On the 16 Oct 12 the overall design of the Future AFPS was agreed with the Government. Having been agreed, I wanted to take this opportunity personally to reassure you of a number of key features under the new scheme which I believe are of considerable importance, and a further additional change which is very much in the favour of Service personnel.

Key Points

The Treasury agreed that Service personnel will continue not making any personal contribution towards their pension. This at a time when our civilian counterparts’ personal contributions are being increased.

Whilst the Early Departure Payment (EDP) qualification point will move from 18 years service under AFPS 05 to 20 years service under the Future AFPS, the requirement to be at least 40 years old remains unchanged. No other public pension scheme makes any payment at such an early age or indeed such a significant payment.

I am aware that current Career Commissions and the Open Engagement do not guarantee that Service personnel will achieve the new EDP qualification requirements. My team is currently working on changes to commission/engagement lengths with the aim that all personnel on a CC or OE can be offered an extension to their employment to allow them to achieve a minimum of 20 years' service.

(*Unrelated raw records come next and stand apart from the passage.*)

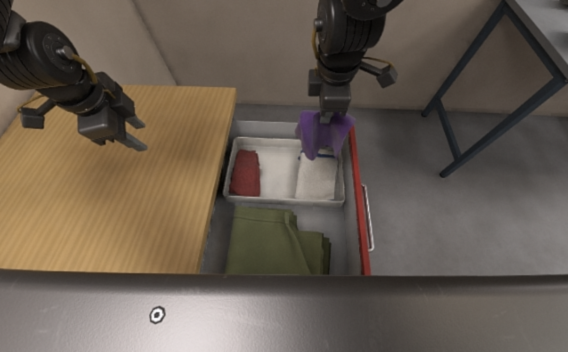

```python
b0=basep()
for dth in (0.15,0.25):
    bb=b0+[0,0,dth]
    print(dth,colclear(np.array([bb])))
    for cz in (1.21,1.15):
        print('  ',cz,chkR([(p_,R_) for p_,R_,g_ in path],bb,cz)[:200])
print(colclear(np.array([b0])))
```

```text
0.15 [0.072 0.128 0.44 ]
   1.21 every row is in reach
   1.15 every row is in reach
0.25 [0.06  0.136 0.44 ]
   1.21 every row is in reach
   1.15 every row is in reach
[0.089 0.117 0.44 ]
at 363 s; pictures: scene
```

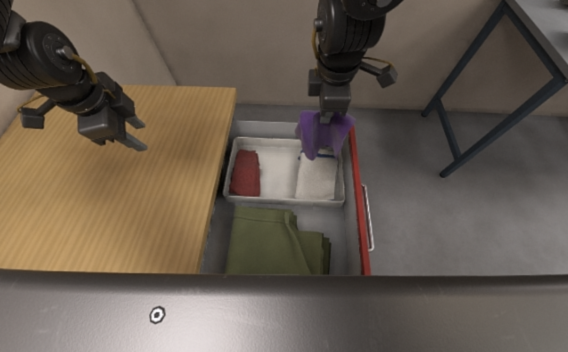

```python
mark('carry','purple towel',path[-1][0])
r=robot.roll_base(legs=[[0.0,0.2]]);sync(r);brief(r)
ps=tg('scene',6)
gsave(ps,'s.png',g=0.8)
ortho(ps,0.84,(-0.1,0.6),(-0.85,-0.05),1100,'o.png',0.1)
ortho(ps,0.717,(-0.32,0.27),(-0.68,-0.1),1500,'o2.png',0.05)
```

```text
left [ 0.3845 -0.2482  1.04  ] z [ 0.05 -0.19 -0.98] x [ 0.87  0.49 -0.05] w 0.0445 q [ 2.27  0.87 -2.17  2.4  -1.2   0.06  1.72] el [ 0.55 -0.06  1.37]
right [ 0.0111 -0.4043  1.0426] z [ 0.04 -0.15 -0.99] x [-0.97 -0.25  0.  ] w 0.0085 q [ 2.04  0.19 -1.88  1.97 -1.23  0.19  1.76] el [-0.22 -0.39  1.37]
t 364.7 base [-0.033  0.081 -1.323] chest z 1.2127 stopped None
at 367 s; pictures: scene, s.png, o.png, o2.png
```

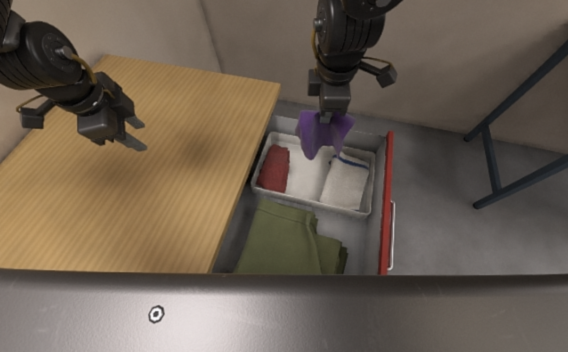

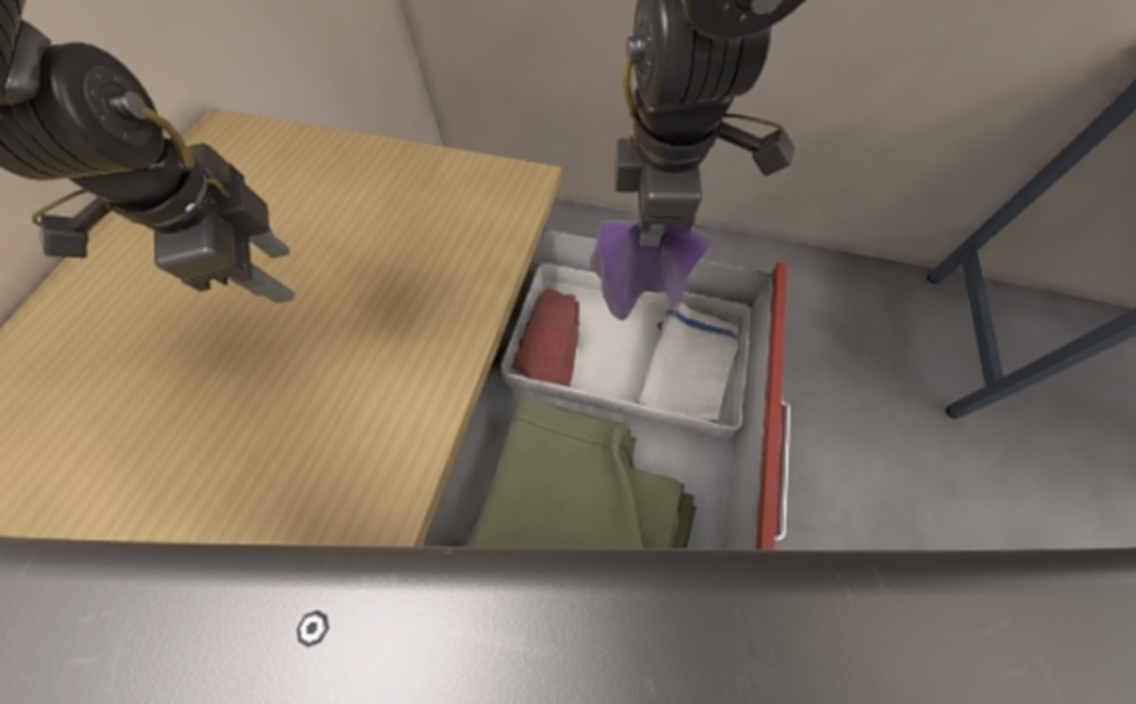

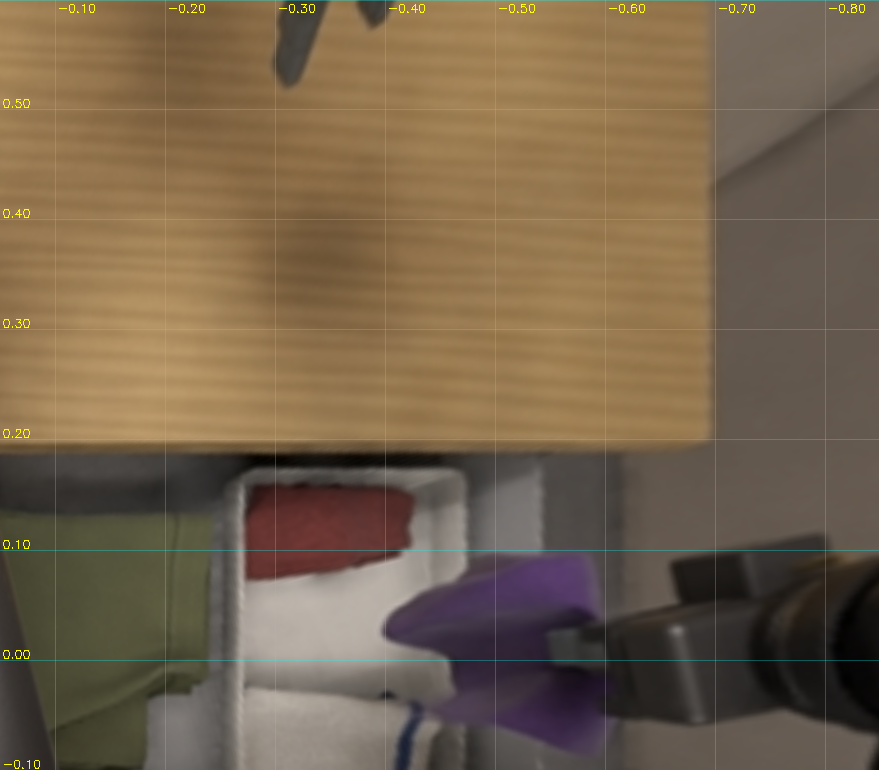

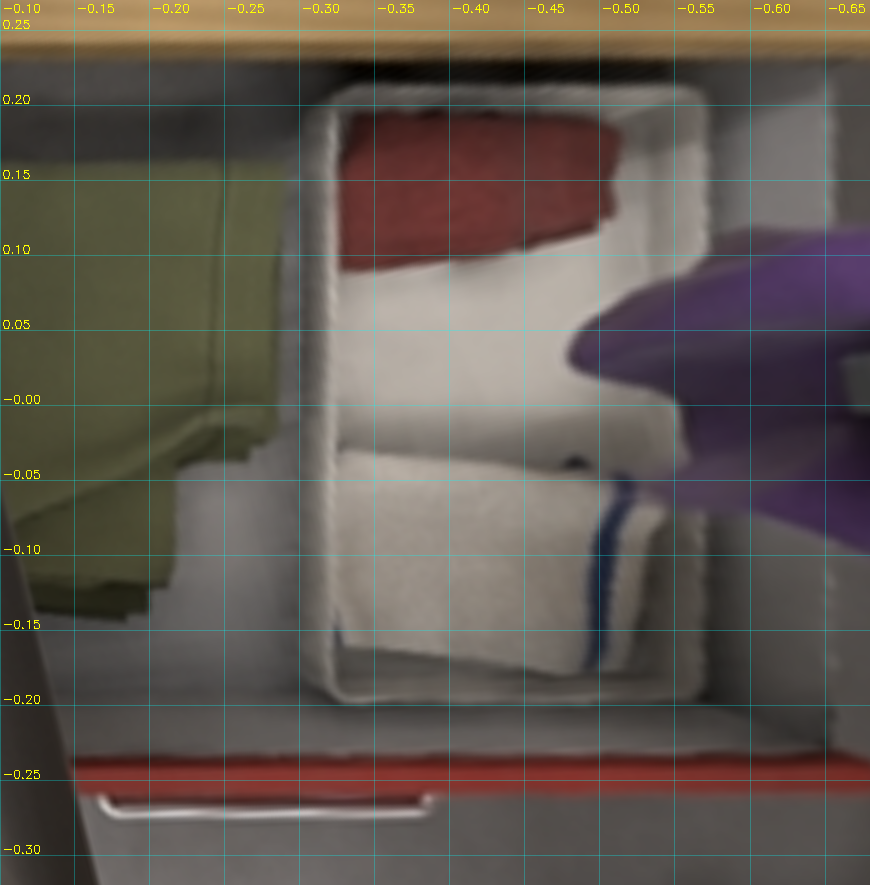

In light of the views expressed by Service personnel during the consultation period, the Treasury has also accepted the proposal that the Future AFPS will include additional choice in how the EDP will be taken. To that end the new scheme will offer an individual the option to forego the lump sum and instead convert it in to additional monthly income; a choice not currently available under AFPS 05.

I fully recognise that, in comparison with the current pension schemes, the Future AFPS will, for some, not be as favourable. This is clearly unwelcome. Some others, however, will see an increase in benefits payable under the Future AFPS in comparison to what they might have earned under the current schemes. Whatever the personal circumstances of individuals in the Service today, they will enjoy preserved rights in relation to the current pension schemes. What does this mean? It means that all pension benefits earned under AFPS 75 and 05 will remain payable to the individual at the appropriate time. Anything earned under the Future Pension Scheme will be in addition to that earned under the present schemes.

In summary I remain convinced, as does the Forces Pension Society, that the new pension scheme is as good as the Services could have hoped for in the current fiscal climate. Indeed, the new scheme remains amongst the very best schemes available in either the public or private sectors. Much work is now being done to provide the levels of detail each and everyone of you deserves and I will keep you fully informed with developments. The Navy Pay and Pensions team will be on the road this Autumn to give presentations and more detail, and allow members of the Naval Service to raise questions about the new arrangements.